Speaker
Description
Tensor decompositions have become a central tool in data science, with applications in areas such as data analysis, signal processing, and machine learning. A key property of many tensor decompositions, such as the canonical polyadic decomposition, is identifiability, that is, the factors are unique, up to trivial scaling and permutation ambiguities. This allows one to recover the groundtruth sources that generated the data. The Tucker decomposition (TD) is a central and widely used tensor decomposition model. However, it is in general not identifiable. In this talk, we first introduce and motivate matrix and tensor decomposition models, with a focus on nonnegative matrix factorization (NMF) and nonnegative Tucker decomposition (NTD).
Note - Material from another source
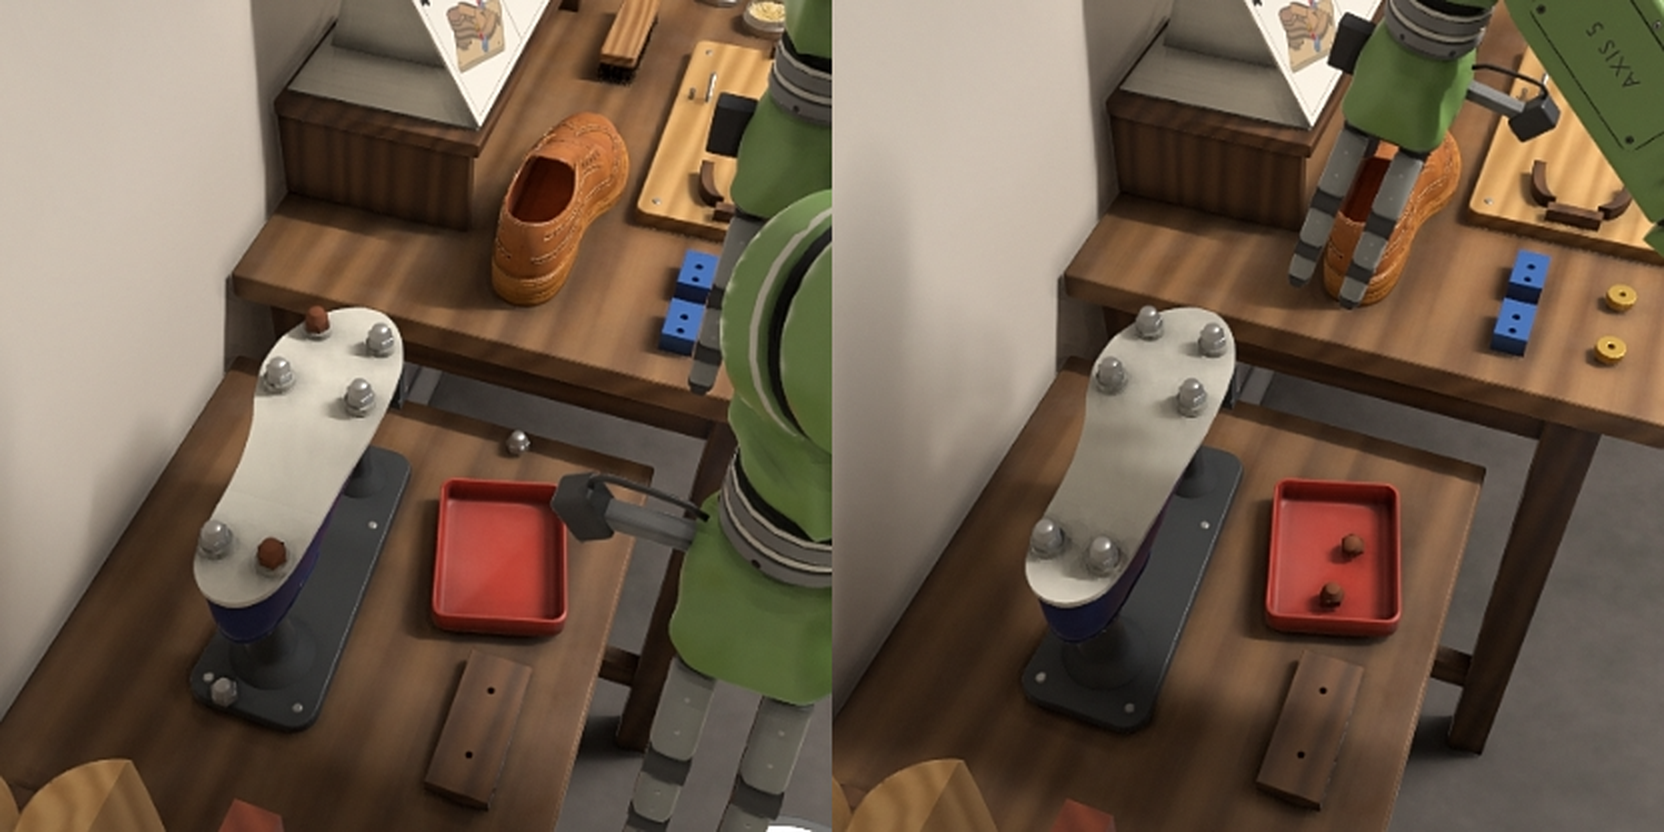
Then, we study the identifiability of NTD. For order-2 tensors, that is, matrices, NTD is equivalent to a nonnegative tri-factorization model. By adapting and extending identifiability results of NMF, we provide uniqueness results for order-2 NTD. The conditions require the nonnegative matrix factors to have some degree of sparsity (namely, satisfy the sufficiently scattered condition), while the core matrix only needs to be full rank. We extend the result to order-3 tensors, which requires the nonnegative matrix factors to satisfy the same sufficiently scattered condition, while the core tensor only needs to have some slices (or linear combinations of them) or unfoldings with full column rank. We also discuss how this result can be extended to higher-order tensors. Finally, we propose an efficient algorithm to compute these unique NTDs, which we illustrate on synthetic and real data.